As he ran, several long vehicles chugged along the various different tracks, belching out black smoke through small funnels mounted on top of them. They all stopped briefly at the bottom of the hill, though not always at the same place, and when they moved off again, they did so with a couple of loud hoots.
Halfway down, he checked the panel again.
But this couldn't be. The green circle wasn't spinning so wildly. It wasn't even as complete as it had been back at the top of the hill.
The hunter smacked the panel with the back of his hand. But it didn't make any difference. Slowly the realisation dawned on him.
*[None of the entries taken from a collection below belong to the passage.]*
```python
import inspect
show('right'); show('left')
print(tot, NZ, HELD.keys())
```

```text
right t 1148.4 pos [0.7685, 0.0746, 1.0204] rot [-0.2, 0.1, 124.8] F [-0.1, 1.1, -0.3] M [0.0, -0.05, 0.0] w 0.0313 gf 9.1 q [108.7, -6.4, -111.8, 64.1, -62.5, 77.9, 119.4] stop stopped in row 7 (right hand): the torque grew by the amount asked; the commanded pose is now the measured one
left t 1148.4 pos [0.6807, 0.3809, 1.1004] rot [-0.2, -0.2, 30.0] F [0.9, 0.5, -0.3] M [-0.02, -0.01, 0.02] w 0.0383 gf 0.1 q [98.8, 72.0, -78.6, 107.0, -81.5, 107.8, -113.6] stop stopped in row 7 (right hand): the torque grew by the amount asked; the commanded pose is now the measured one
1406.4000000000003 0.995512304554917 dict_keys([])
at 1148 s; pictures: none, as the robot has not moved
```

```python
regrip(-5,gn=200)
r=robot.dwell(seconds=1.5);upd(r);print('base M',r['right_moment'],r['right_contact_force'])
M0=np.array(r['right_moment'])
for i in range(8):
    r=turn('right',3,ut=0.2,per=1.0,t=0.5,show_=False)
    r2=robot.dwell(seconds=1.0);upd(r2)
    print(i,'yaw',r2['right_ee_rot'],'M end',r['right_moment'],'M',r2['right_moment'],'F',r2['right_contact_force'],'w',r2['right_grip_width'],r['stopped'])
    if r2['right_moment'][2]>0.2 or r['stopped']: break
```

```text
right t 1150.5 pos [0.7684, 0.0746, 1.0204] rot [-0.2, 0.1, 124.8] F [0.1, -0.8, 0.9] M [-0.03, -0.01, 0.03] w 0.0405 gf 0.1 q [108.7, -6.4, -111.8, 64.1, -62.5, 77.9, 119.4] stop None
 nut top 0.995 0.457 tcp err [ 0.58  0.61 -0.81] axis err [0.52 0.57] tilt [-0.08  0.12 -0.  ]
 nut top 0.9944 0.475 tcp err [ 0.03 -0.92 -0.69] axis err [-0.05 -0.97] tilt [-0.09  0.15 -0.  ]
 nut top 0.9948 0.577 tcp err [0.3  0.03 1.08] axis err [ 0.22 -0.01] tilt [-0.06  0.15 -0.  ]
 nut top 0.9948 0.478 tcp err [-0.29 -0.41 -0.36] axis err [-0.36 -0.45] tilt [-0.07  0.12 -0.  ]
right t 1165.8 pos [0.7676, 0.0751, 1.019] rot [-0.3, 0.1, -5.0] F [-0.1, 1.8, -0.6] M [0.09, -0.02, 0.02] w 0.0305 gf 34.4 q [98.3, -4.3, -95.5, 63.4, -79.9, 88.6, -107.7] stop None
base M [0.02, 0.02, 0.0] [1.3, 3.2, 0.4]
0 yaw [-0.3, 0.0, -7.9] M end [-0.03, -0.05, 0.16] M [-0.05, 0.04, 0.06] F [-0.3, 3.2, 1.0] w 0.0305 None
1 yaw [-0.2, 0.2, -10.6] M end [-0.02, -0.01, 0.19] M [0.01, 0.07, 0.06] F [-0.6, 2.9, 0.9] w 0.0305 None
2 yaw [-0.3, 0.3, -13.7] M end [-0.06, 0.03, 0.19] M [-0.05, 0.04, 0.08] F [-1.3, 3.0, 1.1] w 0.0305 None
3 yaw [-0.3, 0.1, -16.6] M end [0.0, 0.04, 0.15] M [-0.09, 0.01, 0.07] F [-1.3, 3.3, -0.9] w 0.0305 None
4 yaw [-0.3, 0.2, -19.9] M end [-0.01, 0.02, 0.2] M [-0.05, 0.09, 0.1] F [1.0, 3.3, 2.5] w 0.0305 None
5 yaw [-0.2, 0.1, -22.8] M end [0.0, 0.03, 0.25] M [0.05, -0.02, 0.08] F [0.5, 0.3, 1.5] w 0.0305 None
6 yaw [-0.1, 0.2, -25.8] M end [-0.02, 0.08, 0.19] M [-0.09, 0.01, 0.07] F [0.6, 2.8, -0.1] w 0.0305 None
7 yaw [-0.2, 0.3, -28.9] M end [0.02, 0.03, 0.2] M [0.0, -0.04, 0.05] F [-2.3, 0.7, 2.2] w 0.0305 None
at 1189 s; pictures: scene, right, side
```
He swung his arms back to scream at the sky. Then he extended his spear anyway - and his wrist-blades shot out with rage.
NOTES:
The longest chapter so far, though only by thirty words, and only because at the last minute I decided to carry over a scene from the next chapter that fitted better in a more truncated form at the end of this one. Namely, the Predator's final massacre. This is roughly the two-thirds mark, and the next chapter sees everything change as things escalate, both toward the Cuban Missile Crisis, and toward the end of the story. I'm acutely aware that Malakov and Shelby have got bogged down in mere detective work, instead of fighting the Predator, so envisage a two-chapter pay-off showdown at the end of the story.